The patter wasn’t just a canny way to introduce an unfamiliar song to
mainstream listeners, it was an astute bit of music criticism. Adele and Lana
Del Rey are both young women who’ve had their hearts broken, singing about it via
overtly non-contemporary musical idioms:
Etta James-style Sixties soul, in Adele’s case, and, with Del Rey, something
less tightly anchored to specific sources but equally old-timey in its
evocations of the Fifties and Sixties.
The question these two singers raise is: why do these otherwise
thoroughly modern women express first-hand feelings in such second-hand
imagery? Why coat something raw and real in this vintage veneer?
Lana
Del Rey arrived on the scene too recently for inclusion in my book Retromania, but—just like Adele—she’s an
absolute gift when it comes to talking it up: “look, see, that’s what I’m on about!” Yet they each represent different kinds
of retro-pop. Adele’s is unselfconscious,
an artist adopting an old-fashioned style as if it was the most natural thing
in the world, neither adding much to it nor drawing attention to its
out-of-time quality. Escort, the New York disco troupe featured in this special
issue of Spin, belong in this category. One hallmark of unselfconscious retro
is not dressing the part, not looking like you’ve time-travelled from the period
in question.
Lana
Del Rey is closer to the hyper-conscious retro that’s endemic in indie/underground
music, where clothes and artwork evoke a bygone era, and lyrics often teem with
allusions and references. Frankie Rose &
the Outs, also featured in this issue, are a prime example, from
their Sixties girl group sound to songs like “Thee Only One” (the “thee” nods
to various bands led by Sixties-revivalism-pioneer Billy Childish, but can be
traced further back to Sixties garage bands like Thee Midnighters) to the cover of the 7-inch single version of that
song, which Rose wanted to “look like a cross between a Blue Note album and an
old French pop 45.”
Retro
of this kind, where a band’s sound-and-visuals incorporate citations and
spotting them is integral to the fan’s enjoyment, is not a new thing, of course.

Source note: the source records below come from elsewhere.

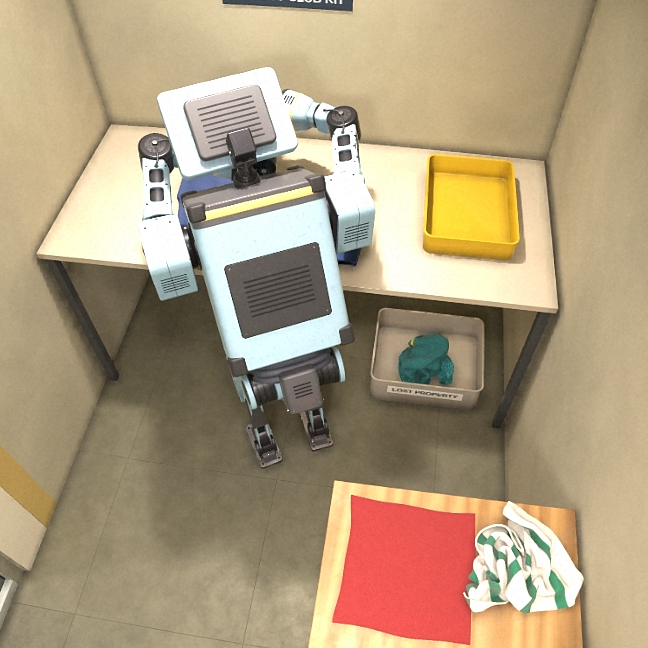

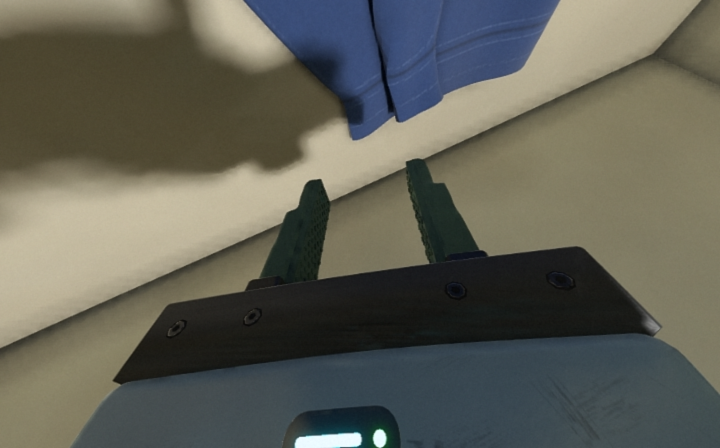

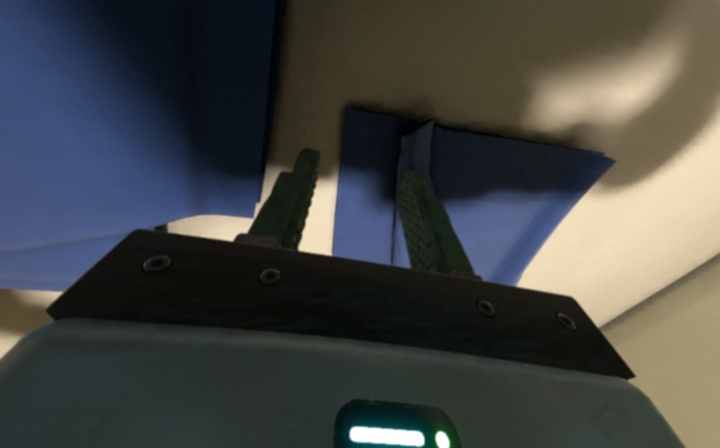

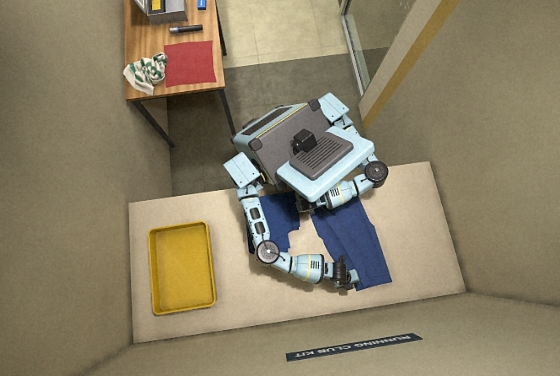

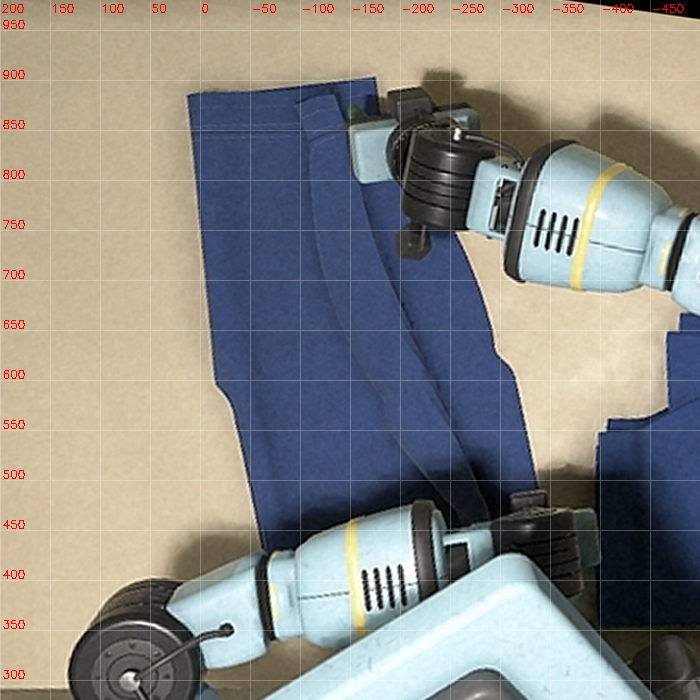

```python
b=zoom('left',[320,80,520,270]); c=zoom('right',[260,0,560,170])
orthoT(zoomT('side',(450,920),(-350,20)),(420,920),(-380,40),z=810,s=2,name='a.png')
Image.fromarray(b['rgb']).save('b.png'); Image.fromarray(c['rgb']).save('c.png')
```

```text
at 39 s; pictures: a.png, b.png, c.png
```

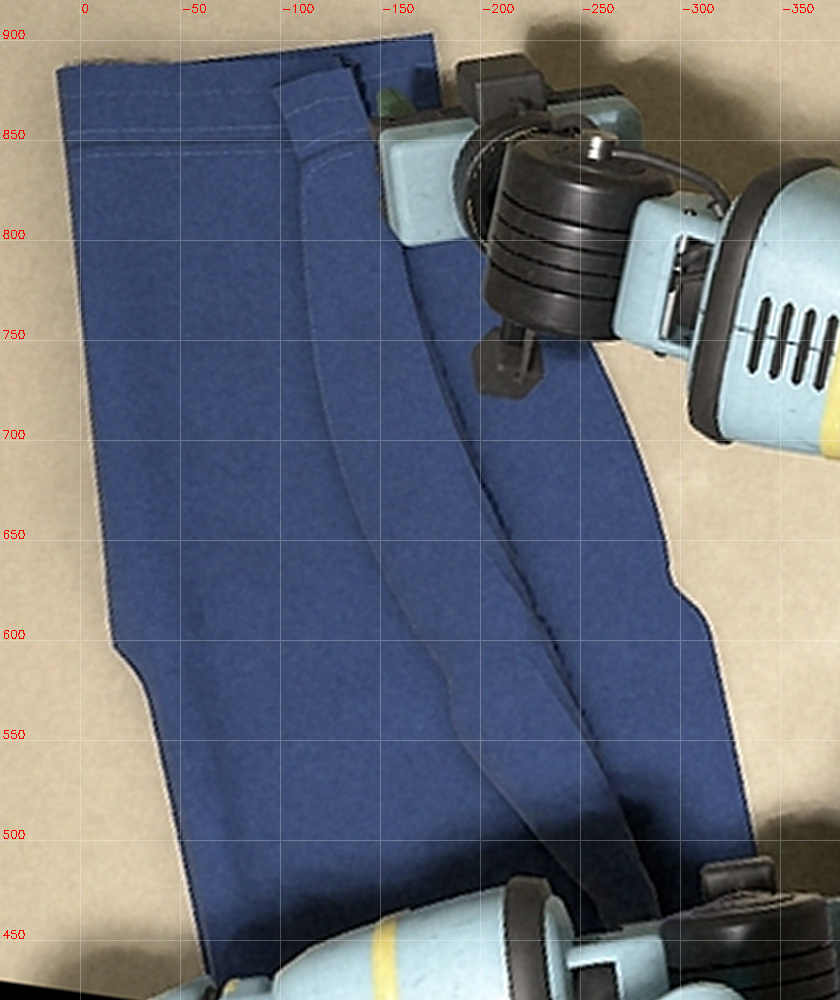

It’s been part of indie almost from the start (The Smiths’s iconographic
record-sleeves, Jesus and Mary Chain or Butthole Surfers “sampling” riffs or
backing vocal refrains from Sixties and Seventies legends). You can trace it
back further still, through glam’s Fifties rock’n’roll echoes all the way to
The Beatles’s 1968 Chuck Berry pastiche “Back In the U.S.S.R.”. Yet there’s no
doubt that this kind of conscious retro-activity has intensified in the 21st
Century. Partly that’s a result of just how extensive the archive of pop
history is at this point (five decades and growing!). And partly it’s because
the broadband era made accessing all that history so easy. YouTube, especially,
is a vast, ever-expanding repository of videos and music-on-TV clips. It’s also
an audio library that holds virtually every instance of pop (and unpop) music
extant. You can school yourself there, free of charge.
Which
brings us back to Lana Del Rey. Her rocket-like ascent through the buzzosphere was
propelled by videos she put on YouTube made out of footage she’d found on
Youtube. “Video Games” and “Blue Jeans”
put History in shuffle mode: a miasma of
Americana that drifts back and forth across the decades but is unified by its
sustained elegiac mood of not-now-ness.
Amid the appropriated home-movie-footage of swimming pools and
skateboarders and kids on mopeds,
specific allusions pop up: Chateau
Marmont, Lana in Lolita sunglasses from Kubrick’s movie, Lana in a racing
driver jacket that suggests Evil Knievel or 1970s road movie Two-Lane Blacktop, Lana in a white
leather fringe jacket that echoes Easy
Rider or Elvis-in-Vegas.
According
to Del Rey, though, the invocations of places like Las Vegas and LA in her
videos (and also her lyrics) aren’t really references so much as mood-tints. “The thing that fascinates me about all of
them is the colors of the places,”
she says on the phone, in transit to another mythic-Americana landscape she
adores, Coney Island. “The muted blues
and greens in California, the bright lights of Vegas... People ask me about what the Fifties imagery
from California represents to me, but actually I’m mainly just a visual
person. Sometimes when my producer and
I talk about songs, we talk about them in terms of colors. In a way the album
was visually driven. “
Part
of the nostalgia effect of the found footage in Del Rey’s videos derives from
the properties of the different kinds of film stock, including the specific way
that it ages and decays. The bleached
and blotchy textures trigger a poignant sense of time’s passage, an inkling
that even your most halcyon memories will fade to nothingness. “Blue Jeans” explicitly forefronts the idea
of “dead media” and antiquated formats with its opening footage of a hand grabbing
a pack of Eastman Ektrachrome Super 8 film.
Lana
Del Rey may be about to become the first Hipstamatic pop star. (If she can get past the negative bump of her
stilted Saturday Night Live
performance, widely and somewhat unfairly deemed disastrous). Photo apps like
Hipstamatic and Instagram, or Fuuvi’s
new faux-Super8 device the Bee, offer a digital simulation of an analogue past.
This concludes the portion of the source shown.